Virus fears, Fed emergency rate cut and IMF, central bank aid were main drivers

Date: March 9, 2020

  • The STI fell 50.1 points or 1.7% to 2,960.98 over a volatile week;
  • Markets were driven by worries over the spread of the Covid-19 virus on one hand;
  • On the other, prices were supported by hopes of IMF, central bank stimulus;
  • US 10-year Treasury yield dropped below 1% for first time in history;
  • US 30-year Treasury yield dropped below 1.5% for the first time in history;
  • Local banks were downgraded by analysts;
  • Share buybacks rose in Feb

The escalating number of people infected worldwide by Covid-19 and the sudden 50-basis points interest rate cut by the US Federal Reserve were the main features in week where the Straits Times Index lost 50.1 points or 1.7% at 2,960.98, most of this loss coming on Friday when the index fell 57 points. It was the first time since Oct 2018 that the STI closed below 3,000.

From the way Wall Street reacted to the rate cut, it looks like the market is unsure of the effectiveness of central bank intervention – prices gyrated wildly throughout the week, the upward spike in volatility giving day traders and short sellers plenty of tradeable opportunities.

Fed made emergency rate cut of 50 points

The US Federal Reserve slashed interest rates on Tuesday as policymakers unanimously approved their biggest one-time cut — and first emergency rate move — since the depths of the 2008 financial crisis.

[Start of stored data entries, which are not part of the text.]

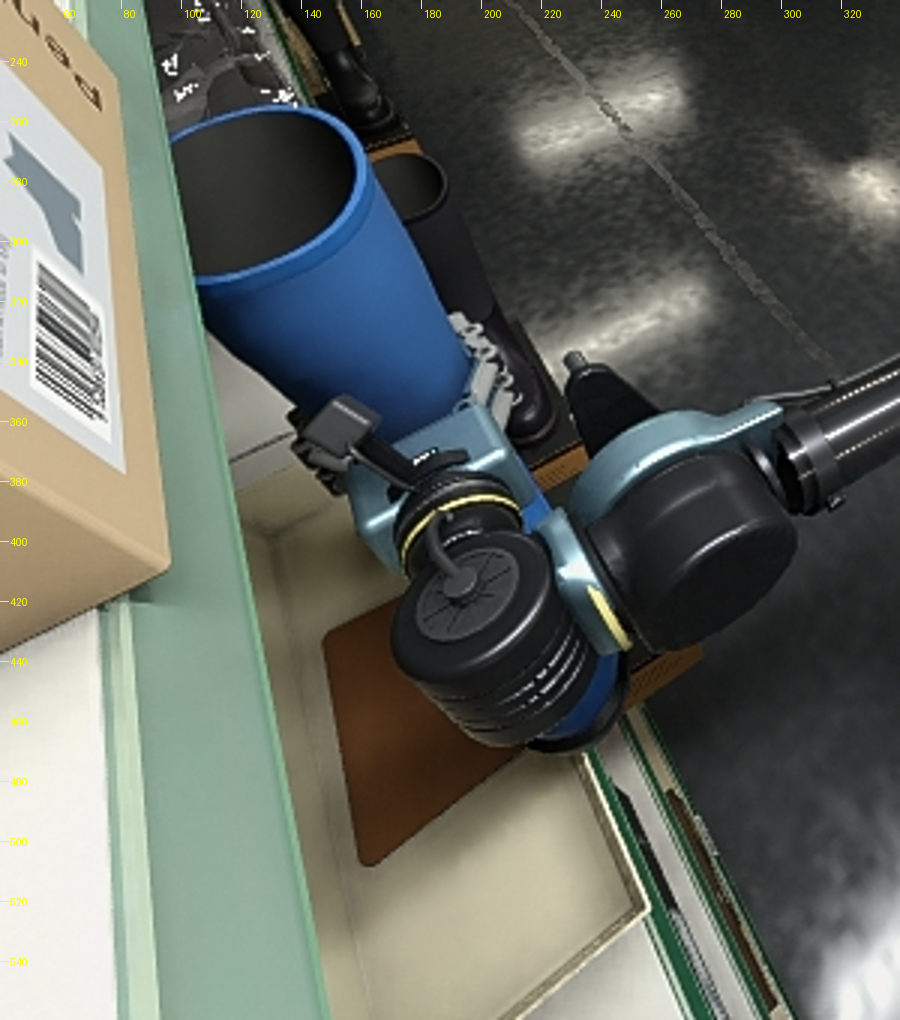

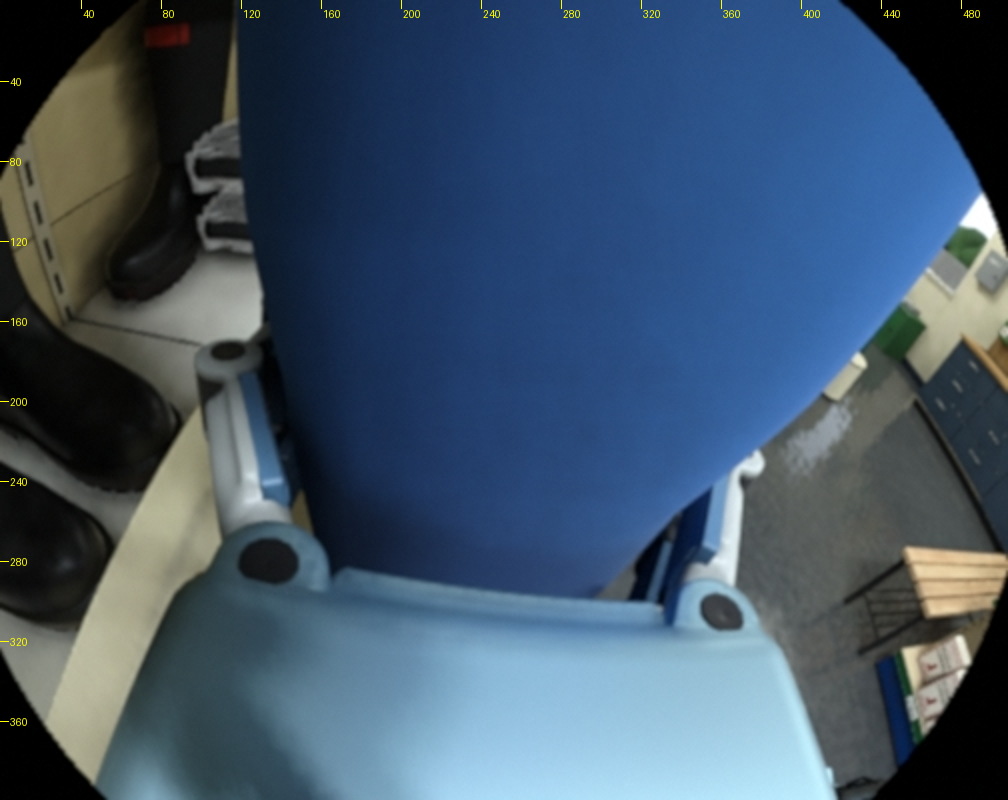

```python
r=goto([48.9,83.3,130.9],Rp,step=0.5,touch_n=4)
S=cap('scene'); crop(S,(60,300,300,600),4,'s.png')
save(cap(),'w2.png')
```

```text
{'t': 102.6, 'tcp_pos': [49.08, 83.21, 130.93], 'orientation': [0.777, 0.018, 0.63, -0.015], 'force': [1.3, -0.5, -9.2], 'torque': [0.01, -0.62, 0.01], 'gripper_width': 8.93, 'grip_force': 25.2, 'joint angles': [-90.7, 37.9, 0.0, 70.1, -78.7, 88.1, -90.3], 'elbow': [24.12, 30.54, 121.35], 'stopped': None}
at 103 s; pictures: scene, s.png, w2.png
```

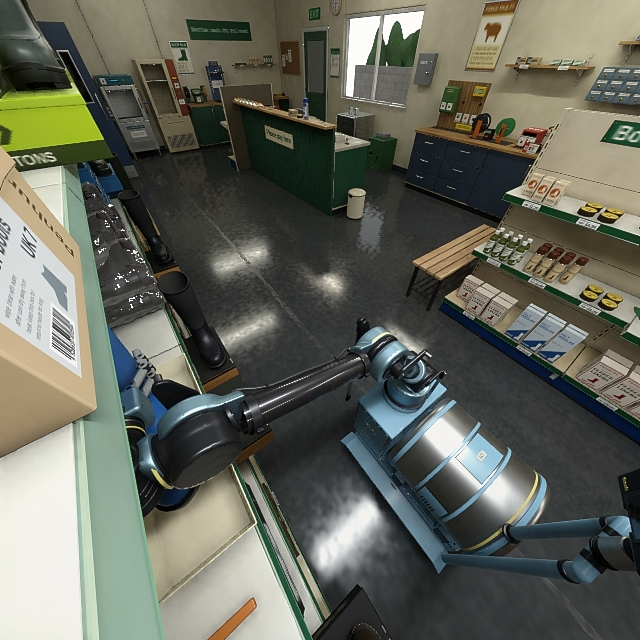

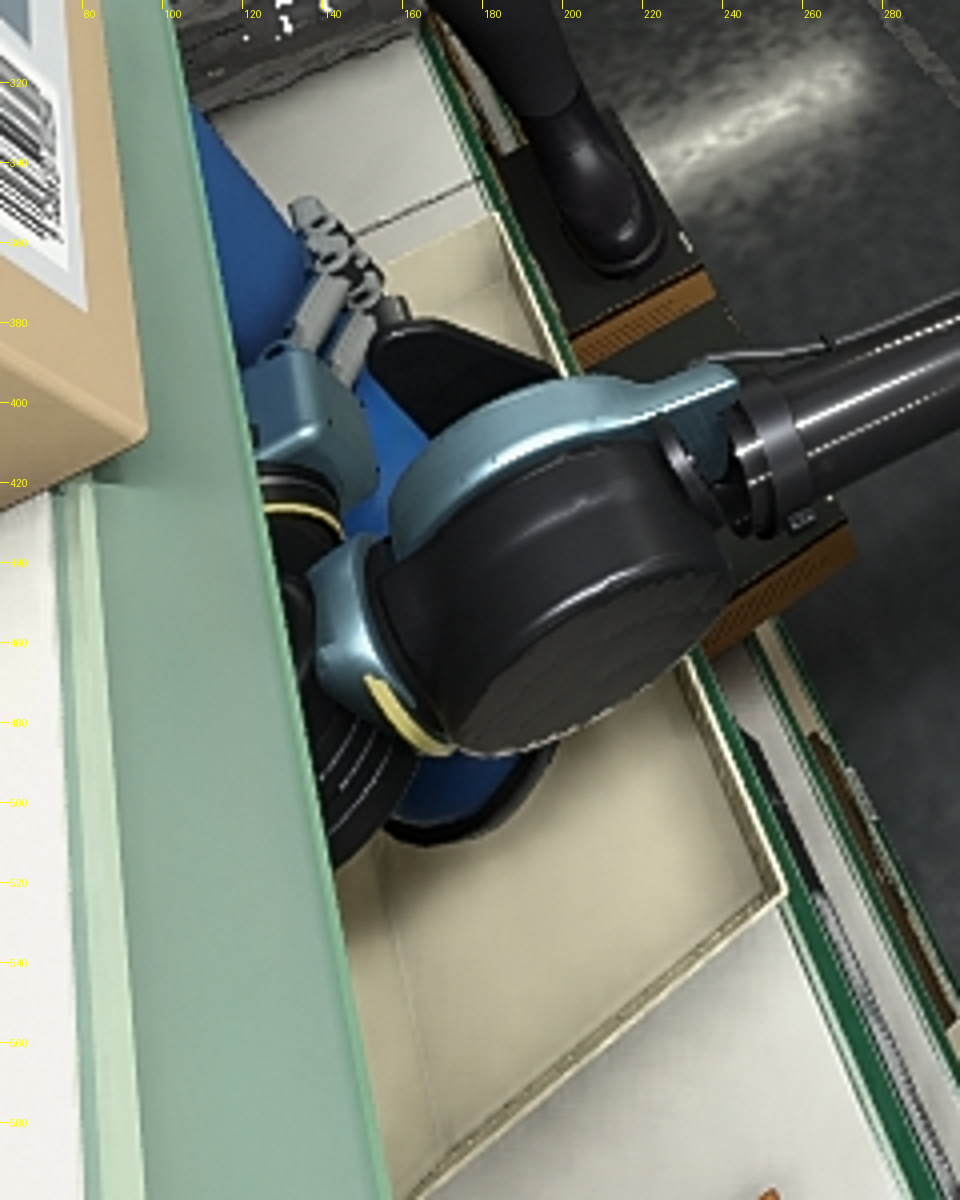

Interest rates are now set in a 1 percent to 1.25 percent range, and Jerome H. Powell, the Fed chair, signalled that further moves were possible.

“The virus and the measures that are being taken to contain it will surely weigh on economic activity, both here and abroad, for some time,” Mr. Powell said at a news conference, adding the Fed was prepared to use its tools “and act appropriately, depending on the flow of events.”

Wall Street however, did not take the news positively, at least at the start. After an early bounce, prices plunged – the Dow Jones Industrial Average on Tuesday closed almost 3% lower at 25,917. According to observers, the market’s reaction reflected the thinking that lower rates might provide some stimulus but it won’t stem the spread of the virus.

California on Wednesday declared a state of emergency after a death from the virus, one that brought the total for the US so far to 11. There are more than 150 cases in the country, spread over 16 states.

Ten of the 11 US deaths were in Washington state, but the outbreak has also flared up in Texas and Nebraska.

Investors sought the safety of bonds, the 10-year US Treasury yield dropped below 1% for the first time in history

The 10-year Treasury bond yield dropped below 1% for the first time in history on Tuesday, as investors grew increasingly worried about the novel coronavirus outbreak.

The 30-year yield in the meantime, followed suit, falling below 1.5% for the first time ever. Analysts were quoted as describing the bond market as “insane’’ as investors “redefine the idea of risk distribution’’. They also said the market is discounting a return to “quantitative easing’’ by the Fed and other central banks.

US government bond yields have been falling since the start of the year, but their fall accelerated as US financial markets reacted strongly over the past couple weeks to the potential economic damage from the spreading disease.

IMF announced US$50b aid package

The International Monetary Fund on Wednesday announced US$50b of support for countries hit by the coronavirus, to help poor and middle-income countries with weak health systems respond to the epidemic.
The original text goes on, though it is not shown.